We can put whatever has hurt us under the blood of Christ. We can forget by imitating the way Christ forgives us - just as if it never occurred (Hebrews 8:12).

Outward:

As one looks around at the world today, he or she could become disheartened and disillusioned. The world is in a mess. Just pick up the newspaper, or turn on the evening news and it's enough to disturb any thinking person.

How do we avoid the disillusionment and anxiety? David the psalmist said, It will not fasten its grip on me (see Psalm 101:3). There you have it; don't allow it to grasp hold of your thinking.

What does God say?

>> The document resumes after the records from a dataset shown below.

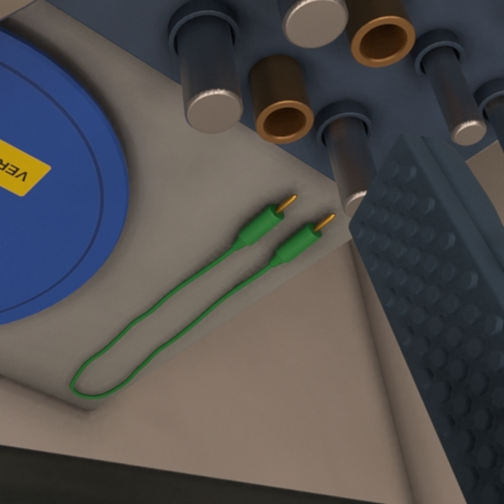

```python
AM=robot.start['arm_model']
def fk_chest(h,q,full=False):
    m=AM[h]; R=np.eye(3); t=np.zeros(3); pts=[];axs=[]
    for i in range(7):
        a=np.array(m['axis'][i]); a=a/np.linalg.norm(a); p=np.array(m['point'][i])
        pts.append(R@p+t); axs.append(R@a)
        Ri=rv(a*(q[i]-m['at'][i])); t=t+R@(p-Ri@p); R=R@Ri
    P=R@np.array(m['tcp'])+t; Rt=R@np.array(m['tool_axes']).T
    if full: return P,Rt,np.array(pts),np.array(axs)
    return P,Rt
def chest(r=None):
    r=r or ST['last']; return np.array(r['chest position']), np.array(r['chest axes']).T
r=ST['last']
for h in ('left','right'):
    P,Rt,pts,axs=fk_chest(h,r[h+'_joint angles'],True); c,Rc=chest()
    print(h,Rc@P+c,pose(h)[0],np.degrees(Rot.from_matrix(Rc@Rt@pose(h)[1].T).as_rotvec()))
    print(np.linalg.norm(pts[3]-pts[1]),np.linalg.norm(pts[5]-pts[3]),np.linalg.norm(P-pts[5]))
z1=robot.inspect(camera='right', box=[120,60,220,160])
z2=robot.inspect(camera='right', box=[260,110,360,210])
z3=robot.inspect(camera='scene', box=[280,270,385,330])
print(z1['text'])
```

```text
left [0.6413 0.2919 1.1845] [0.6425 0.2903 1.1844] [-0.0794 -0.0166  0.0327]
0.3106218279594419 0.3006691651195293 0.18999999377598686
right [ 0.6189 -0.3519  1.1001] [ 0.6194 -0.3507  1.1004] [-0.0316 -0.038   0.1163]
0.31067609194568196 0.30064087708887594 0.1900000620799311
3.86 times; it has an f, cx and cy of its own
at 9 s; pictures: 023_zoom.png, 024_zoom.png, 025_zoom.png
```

He tells us to cast our burdens on Christ (I Peter 5:7). We are human and feel concern, but we can turn it over to Him saying, God, this is too big for me to handle. By keeping our eyes on Jesus and the eternal truths of God's word, we will be focusing our attention on that which enables us to handle all the bad things happening around us (see Hebrews 12:2).

Upward:

Remember what David the psalmist said? I will lift up mine eyes unto the hills, from whence cometh my help (Psalm 121:1). This is surely the only direction to look for help, comfort, and yes, for delight in our souls and lives. We can bring our thirsty and wilting minds and bodies to the everlasting well of water, Jesus Christ Himself (John 4). All He asks is that we keep looking up, and as we do, look forward to an eternity with Him. Let us pray this beautiful prayer of the psalmist, I will direct my prayer unto thee, and will look up (Psalm 5:3).

I WILL LIFT UP MINE EYES UNTO THE HILLS...
-Psalm 121:1


1 comment:

AquaJane said...

So true about the eyes. Yes, the teaching was compelling in my first Christian church experience, but it was the unexplainable love in the eyes of strangers that kept me coming back to church when I was so lost.

In your post today, I also like the reminder about the three directions. Personal regrets and our fallen world can be so overwhelming at times. We have such good news in the Lord, don't we?